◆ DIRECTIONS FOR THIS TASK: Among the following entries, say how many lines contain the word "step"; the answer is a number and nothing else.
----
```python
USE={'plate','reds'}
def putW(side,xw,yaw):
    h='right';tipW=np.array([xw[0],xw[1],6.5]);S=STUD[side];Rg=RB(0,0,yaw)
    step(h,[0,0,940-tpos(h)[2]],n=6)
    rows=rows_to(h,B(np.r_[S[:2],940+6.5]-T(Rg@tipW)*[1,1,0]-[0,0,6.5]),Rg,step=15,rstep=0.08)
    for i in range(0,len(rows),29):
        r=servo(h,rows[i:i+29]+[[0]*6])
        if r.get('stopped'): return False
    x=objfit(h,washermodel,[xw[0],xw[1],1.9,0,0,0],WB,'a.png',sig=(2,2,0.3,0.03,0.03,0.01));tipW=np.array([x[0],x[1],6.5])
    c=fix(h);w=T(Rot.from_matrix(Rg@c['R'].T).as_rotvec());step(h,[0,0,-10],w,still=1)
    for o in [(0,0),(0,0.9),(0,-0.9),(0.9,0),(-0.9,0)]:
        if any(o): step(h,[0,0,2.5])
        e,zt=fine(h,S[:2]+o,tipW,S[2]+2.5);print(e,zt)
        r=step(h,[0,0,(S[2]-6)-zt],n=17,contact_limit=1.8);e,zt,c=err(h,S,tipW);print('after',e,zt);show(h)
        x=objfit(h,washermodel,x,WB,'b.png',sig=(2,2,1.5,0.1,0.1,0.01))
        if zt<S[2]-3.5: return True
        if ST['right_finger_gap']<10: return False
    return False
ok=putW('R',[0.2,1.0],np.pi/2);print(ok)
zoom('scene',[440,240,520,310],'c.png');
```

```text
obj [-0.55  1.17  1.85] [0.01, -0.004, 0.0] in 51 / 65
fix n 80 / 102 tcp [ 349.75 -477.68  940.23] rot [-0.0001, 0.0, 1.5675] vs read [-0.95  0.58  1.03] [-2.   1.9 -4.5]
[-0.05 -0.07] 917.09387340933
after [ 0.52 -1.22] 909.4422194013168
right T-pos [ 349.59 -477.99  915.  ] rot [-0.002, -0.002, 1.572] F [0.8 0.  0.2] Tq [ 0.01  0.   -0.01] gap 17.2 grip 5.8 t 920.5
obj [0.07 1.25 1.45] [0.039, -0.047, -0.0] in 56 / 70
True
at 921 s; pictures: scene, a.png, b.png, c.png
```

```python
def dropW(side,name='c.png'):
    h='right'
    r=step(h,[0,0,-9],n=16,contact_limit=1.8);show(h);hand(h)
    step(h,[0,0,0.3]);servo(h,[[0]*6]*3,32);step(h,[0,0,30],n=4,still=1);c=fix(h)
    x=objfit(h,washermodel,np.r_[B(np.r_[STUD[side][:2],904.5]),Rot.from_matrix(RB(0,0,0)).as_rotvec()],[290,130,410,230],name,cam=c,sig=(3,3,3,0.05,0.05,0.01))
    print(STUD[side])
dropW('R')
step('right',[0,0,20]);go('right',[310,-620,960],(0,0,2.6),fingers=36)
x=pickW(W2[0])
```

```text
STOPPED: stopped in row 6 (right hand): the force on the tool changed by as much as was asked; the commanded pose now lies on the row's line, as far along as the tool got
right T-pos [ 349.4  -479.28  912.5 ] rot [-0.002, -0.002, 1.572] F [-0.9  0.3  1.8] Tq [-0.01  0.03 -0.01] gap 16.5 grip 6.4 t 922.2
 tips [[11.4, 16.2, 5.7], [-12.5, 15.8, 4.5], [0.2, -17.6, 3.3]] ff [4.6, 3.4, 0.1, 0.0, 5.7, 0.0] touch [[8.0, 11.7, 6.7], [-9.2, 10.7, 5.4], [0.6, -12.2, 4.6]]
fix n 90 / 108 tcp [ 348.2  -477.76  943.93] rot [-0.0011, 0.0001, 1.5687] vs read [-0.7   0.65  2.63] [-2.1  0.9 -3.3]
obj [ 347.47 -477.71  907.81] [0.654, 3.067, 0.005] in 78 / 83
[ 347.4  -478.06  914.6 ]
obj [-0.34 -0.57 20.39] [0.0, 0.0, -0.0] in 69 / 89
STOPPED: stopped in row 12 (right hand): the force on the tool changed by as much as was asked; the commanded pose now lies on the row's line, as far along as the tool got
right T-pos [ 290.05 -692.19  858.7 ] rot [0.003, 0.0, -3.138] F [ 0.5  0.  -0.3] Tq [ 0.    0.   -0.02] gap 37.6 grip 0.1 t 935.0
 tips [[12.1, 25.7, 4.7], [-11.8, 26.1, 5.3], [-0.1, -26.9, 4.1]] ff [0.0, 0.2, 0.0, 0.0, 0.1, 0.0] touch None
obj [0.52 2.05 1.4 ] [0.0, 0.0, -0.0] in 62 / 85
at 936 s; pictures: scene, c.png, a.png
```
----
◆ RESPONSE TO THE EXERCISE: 8